By 1854 Brehmer had settled in Görbersdorf (Sokołowsko), Silesia and opened the Brehmersche Heilanstalt für Lungenkranke, a hospital in Görbersdorf where patients were exposed to plentiful amounts of high altitude fresh air, and good nutrition. Initially, his sanatorium was based in a small group of cottages, though it would grow to have 300 beds. The results surpassed all previous treatments.

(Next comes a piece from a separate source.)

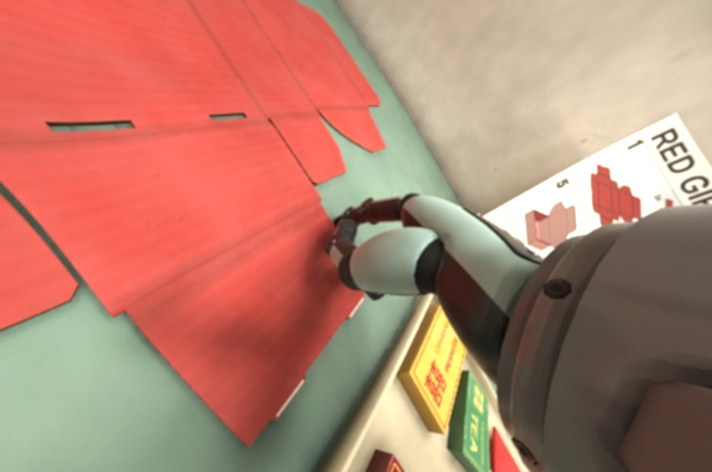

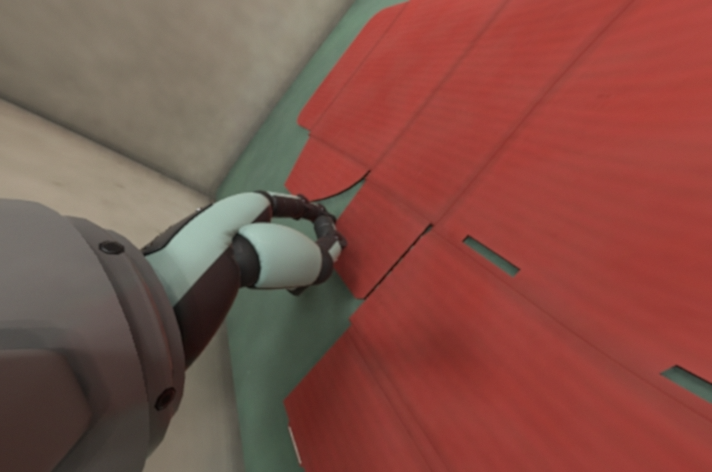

Brehmer died in Görbersdorf. His work was continued by one of his patients, Peter Dettweiler (1837–1904), who opened his own sanatorium (Heilanstalt Falkenberg in Hesse) in 1876; however, Dettweiler emphasized rest rather than exercise. Brehmer and Dettweiler's work was the primary influence on Dr. Edward Trudeau in establishing the successful Adirondack Cottage Sanitarium at Saranac Lake, New York, in the 1880s.